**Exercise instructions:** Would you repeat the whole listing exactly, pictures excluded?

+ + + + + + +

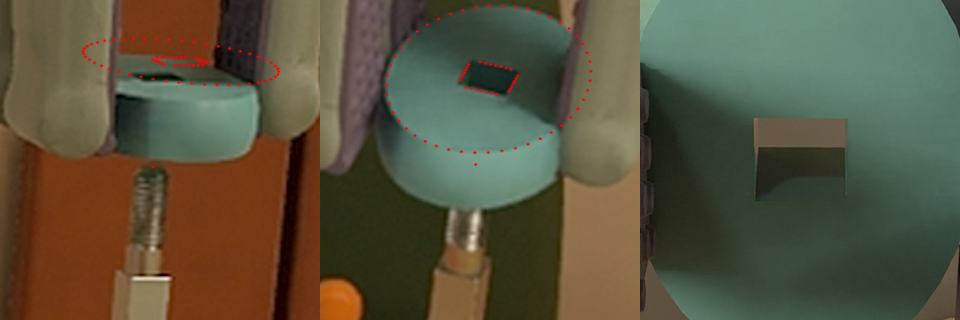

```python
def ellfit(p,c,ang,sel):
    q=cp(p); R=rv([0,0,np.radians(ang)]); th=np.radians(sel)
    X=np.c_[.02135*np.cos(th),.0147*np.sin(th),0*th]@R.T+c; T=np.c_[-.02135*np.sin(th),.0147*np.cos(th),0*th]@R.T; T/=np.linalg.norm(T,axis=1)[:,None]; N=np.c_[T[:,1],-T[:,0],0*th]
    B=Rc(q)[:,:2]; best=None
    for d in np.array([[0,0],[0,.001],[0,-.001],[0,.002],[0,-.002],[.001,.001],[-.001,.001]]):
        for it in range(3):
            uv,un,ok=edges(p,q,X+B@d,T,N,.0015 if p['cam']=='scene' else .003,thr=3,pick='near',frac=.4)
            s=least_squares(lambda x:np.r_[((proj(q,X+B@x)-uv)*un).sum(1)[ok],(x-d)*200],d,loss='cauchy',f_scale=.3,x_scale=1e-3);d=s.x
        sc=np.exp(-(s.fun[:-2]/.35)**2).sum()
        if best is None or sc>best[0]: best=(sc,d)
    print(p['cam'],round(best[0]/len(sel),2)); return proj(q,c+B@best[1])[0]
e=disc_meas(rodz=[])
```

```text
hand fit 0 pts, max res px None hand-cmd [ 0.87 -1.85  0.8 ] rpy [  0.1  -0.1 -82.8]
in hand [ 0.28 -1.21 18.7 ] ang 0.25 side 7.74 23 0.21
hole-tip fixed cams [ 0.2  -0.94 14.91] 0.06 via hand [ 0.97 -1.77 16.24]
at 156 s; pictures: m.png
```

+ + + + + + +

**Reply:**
```python
def ellfit(p,c,ang,sel):
    q=cp(p); R=rv([0,0,np.radians(ang)]); th=np.radians(sel)
    X=np.c_[.02135*np.cos(th),.0147*np.sin(th),0*th]@R.T+c; T=np.c_[-.02135*np.sin(th),.0147*np.cos(th),0*th]@R.T; T/=np.linalg.norm(T,axis=1)[:,None]; N=np.c_[T[:,1],-T[:,0],0*th]
    B=Rc(q)[:,:2]; best=None
    for d in np.array([[0,0],[0,.001],[0,-.001],[0,.002],[0,-.002],[.001,.001],[-.001,.001]]):
        for it in range(3):
            uv,un,ok=edges(p,q,X+B@d,T,N,.0015 if p['cam']=='scene' else .003,thr=3,pick='near',frac=.4)
            s=least_squares(lambda x:np.r_[((proj(q,X+B@x)-uv)*un).sum(1)[ok],(x-d)*200],d,loss='cauchy',f_scale=.3,x_scale=1e-3);d=s.x
        sc=np.exp(-(s.fun[:-2]/.35)**2).sum()
        if best is None or sc>best[0]: best=(sc,d)
    print(p['cam'],round(best[0]/len(sel),2)); return proj(q,c+B@best[1])[0]
e=disc_meas(rodz=[])
```

```text
hand fit 0 pts, max res px None hand-cmd [ 0.87 -1.85  0.8 ] rpy [  0.1  -0.1 -82.8]
in hand [ 0.28 -1.21 18.7 ] ang 0.25 side 7.74 23 0.21
hole-tip fixed cams [ 0.2  -0.94 14.91] 0.06 via hand [ 0.97 -1.77 16.24]
at 156 s; pictures: m.png
```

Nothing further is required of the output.